Tracking invocations

The simple client/server request/response protocol that I’m currently harvesting uses the concept of an ‘invocation’ to tie a request to a response. An id is generated on the client and placed in the request header. The server simply copies the id from the request header to the response header and the client can then match responses to requests. This works nicely but the implementation has evolved with the protocol.

The first version used a 4 byte invocation id, allocated an instance of an invocation data class and stored the allocation address of the object as the invocation id. This worked OK as the code was never ported to x64. The client ‘connector’, that is the class that managed the request/response processing, cached these invocations and reused them. If you only ever had one outstanding synchronous call then it would always use the same invocation id. A later version of the code was x64 compatible from the start and so couldn’t use the value of a pointer as a 4 byte invocation id as the pointer was 8 bytes long in x64. This code increments a ’next invocation id’ value and uses that as the invocation id, storing it in the invocation data and using it in the message. Once again it caches the invocations and reuses them so the prospect of the invocation id counter wrapping isn’t one we need to consider. For the harvested code I’m going with the later design.

Once the invocation data is allocated we store it, indexed by id. If the call is an ‘asynchronous request/response’ call then we store the callback in the invocation data and return, if it’s a polled asynchronous request/response call then we return the invocation id to the caller so that it can poll us later to see if the call has completed. If it’s a synchronous call then we wait on the event that is stored in the invocation data.

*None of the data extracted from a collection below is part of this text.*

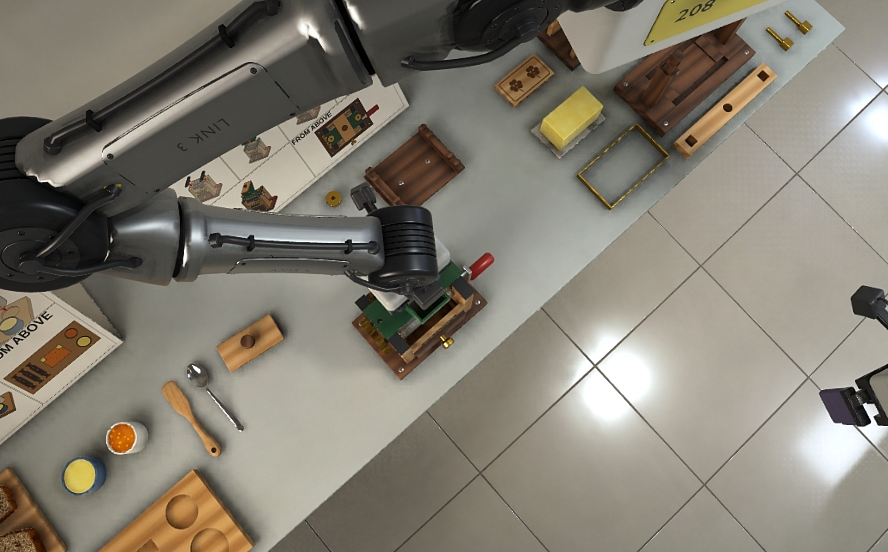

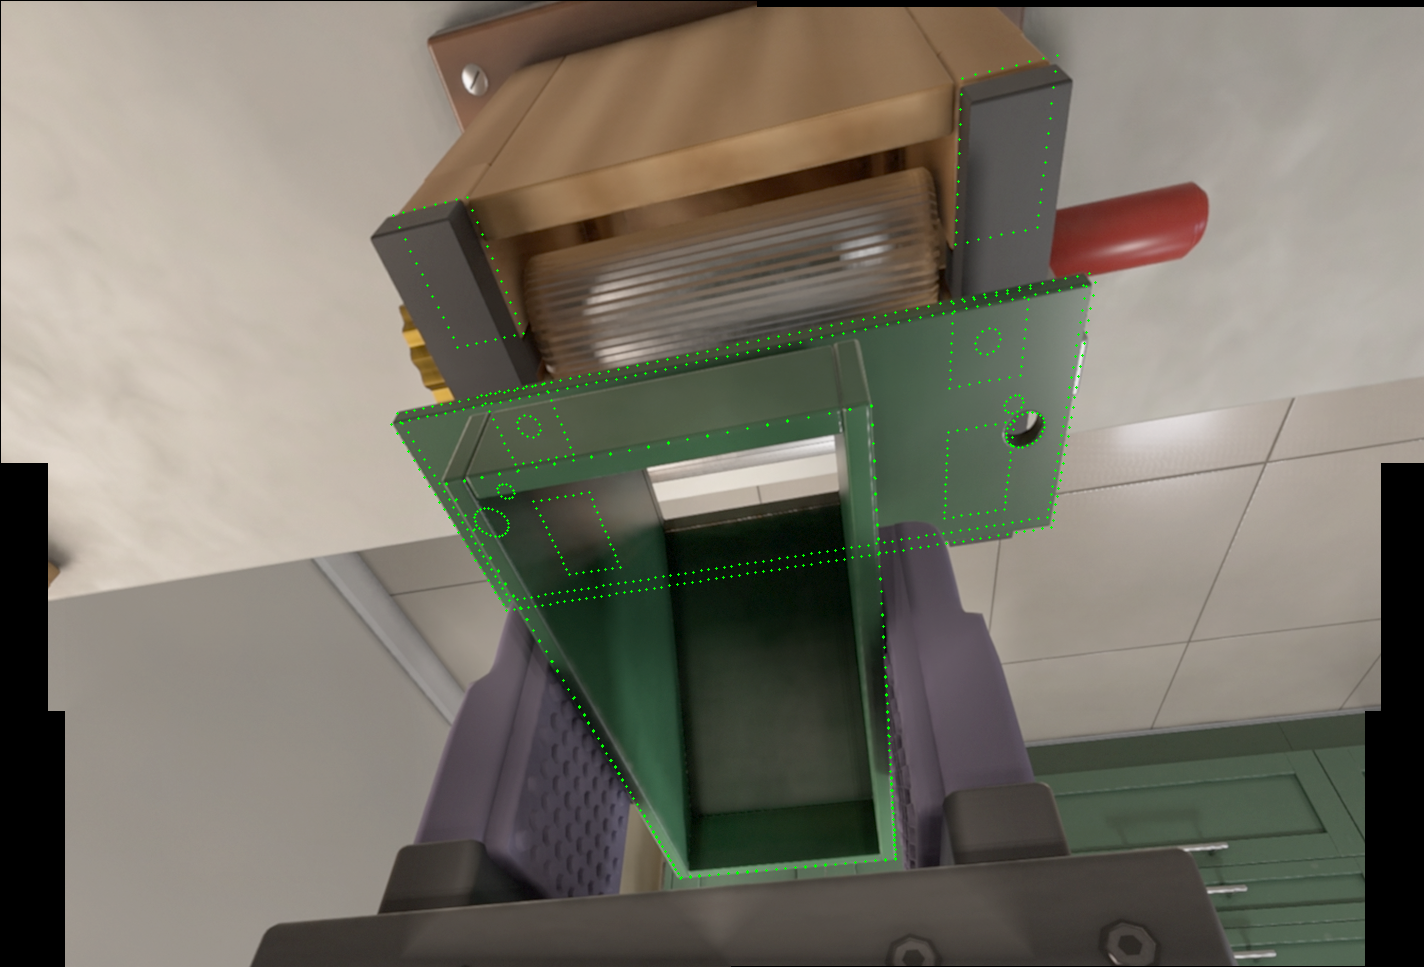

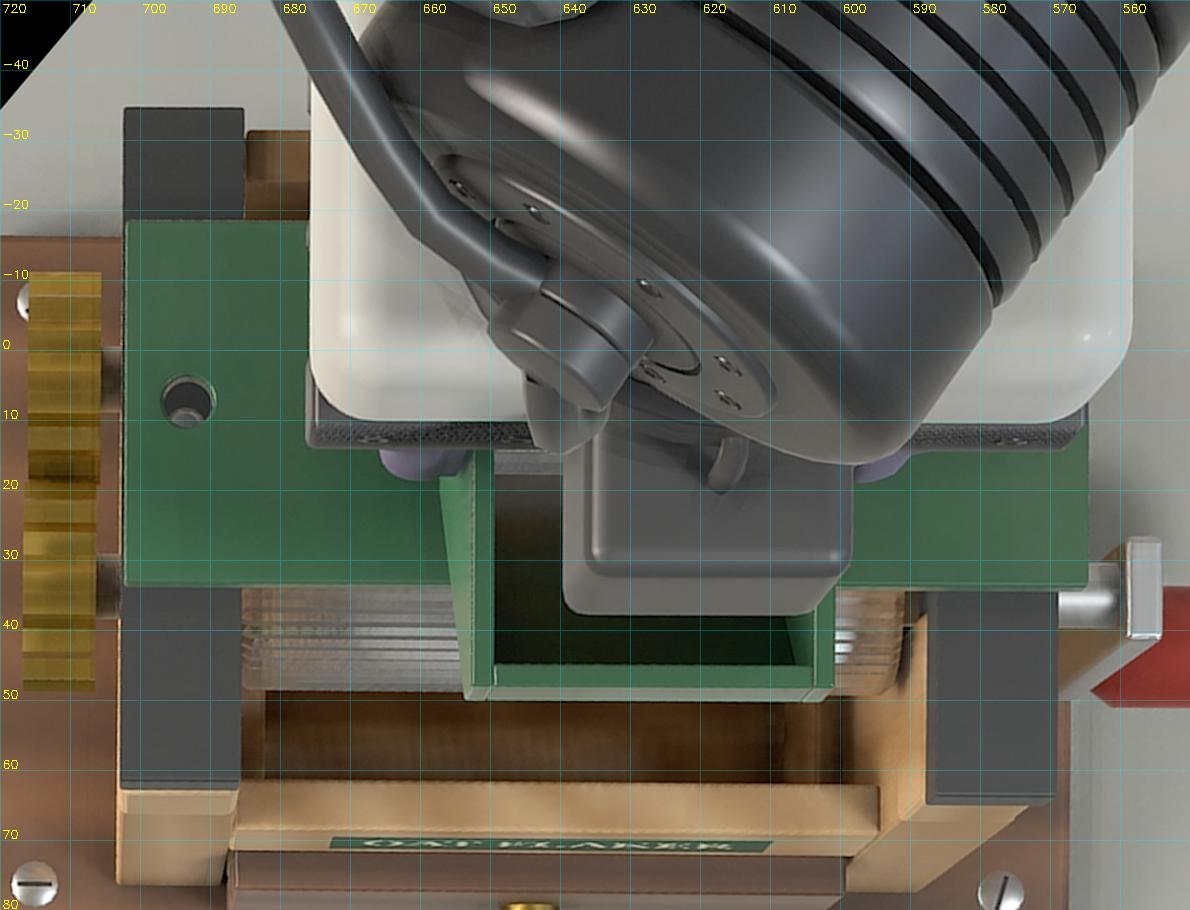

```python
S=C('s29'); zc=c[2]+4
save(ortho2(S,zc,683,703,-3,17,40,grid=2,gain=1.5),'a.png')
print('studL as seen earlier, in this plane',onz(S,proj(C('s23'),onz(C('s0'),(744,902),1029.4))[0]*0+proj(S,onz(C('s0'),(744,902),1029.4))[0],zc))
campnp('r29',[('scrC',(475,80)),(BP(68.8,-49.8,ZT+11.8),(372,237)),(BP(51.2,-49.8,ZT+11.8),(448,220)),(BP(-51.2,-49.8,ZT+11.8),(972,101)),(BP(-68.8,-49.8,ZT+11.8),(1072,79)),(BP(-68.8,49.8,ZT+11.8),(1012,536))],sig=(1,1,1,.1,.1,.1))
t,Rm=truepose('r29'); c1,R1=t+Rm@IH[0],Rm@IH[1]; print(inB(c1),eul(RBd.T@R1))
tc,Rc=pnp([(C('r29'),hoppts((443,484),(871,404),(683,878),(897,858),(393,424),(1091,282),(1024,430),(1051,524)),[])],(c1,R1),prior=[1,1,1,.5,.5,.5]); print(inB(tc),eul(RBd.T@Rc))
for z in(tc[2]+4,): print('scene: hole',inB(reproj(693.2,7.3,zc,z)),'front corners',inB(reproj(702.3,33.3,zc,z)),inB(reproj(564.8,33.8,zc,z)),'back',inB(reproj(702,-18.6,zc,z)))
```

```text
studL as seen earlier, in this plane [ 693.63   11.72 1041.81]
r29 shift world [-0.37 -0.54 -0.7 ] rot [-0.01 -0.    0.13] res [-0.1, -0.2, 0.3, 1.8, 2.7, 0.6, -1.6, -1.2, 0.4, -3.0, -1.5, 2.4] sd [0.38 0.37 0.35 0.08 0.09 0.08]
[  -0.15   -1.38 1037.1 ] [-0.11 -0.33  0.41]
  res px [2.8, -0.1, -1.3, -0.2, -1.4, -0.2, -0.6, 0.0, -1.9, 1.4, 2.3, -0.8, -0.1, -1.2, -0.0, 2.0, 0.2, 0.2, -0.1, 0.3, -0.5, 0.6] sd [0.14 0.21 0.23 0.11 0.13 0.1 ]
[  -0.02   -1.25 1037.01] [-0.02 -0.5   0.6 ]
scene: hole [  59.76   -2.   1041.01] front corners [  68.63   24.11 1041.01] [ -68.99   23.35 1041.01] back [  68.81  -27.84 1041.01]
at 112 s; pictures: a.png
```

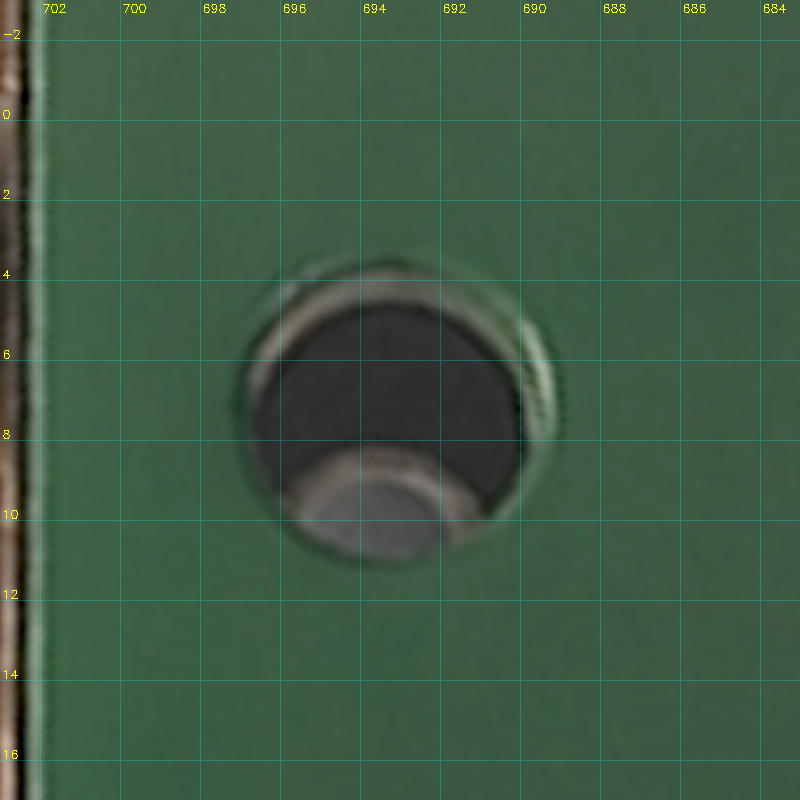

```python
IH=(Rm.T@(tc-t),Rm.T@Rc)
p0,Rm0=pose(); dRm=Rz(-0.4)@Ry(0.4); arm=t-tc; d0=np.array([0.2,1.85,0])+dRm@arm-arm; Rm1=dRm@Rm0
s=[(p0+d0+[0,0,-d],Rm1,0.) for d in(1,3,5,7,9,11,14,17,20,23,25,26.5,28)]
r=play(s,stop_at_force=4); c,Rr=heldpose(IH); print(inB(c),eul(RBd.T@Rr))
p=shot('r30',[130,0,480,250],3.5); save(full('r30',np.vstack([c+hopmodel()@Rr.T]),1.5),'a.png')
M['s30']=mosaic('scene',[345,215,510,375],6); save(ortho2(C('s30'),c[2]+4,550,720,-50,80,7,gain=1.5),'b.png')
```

When a message comes in from the server the client looks at the invocation id in the message header. If it’s zero then the message is asynchronous and not part of a request/response pair and is dispatched directly to the handler that deals with such messages. If the invocation id is non zero then the invocation data is located. If it contains a callback then the callback is called with the response and the invocation id. If it doesn’t then the event in the invocation id is set. For synchronous calls, setting the event releases the thread that was blocking and allows it to return the response. For polled asynchronous request/response messages, setting the event means that when the caller polls for the response it will be located and returned.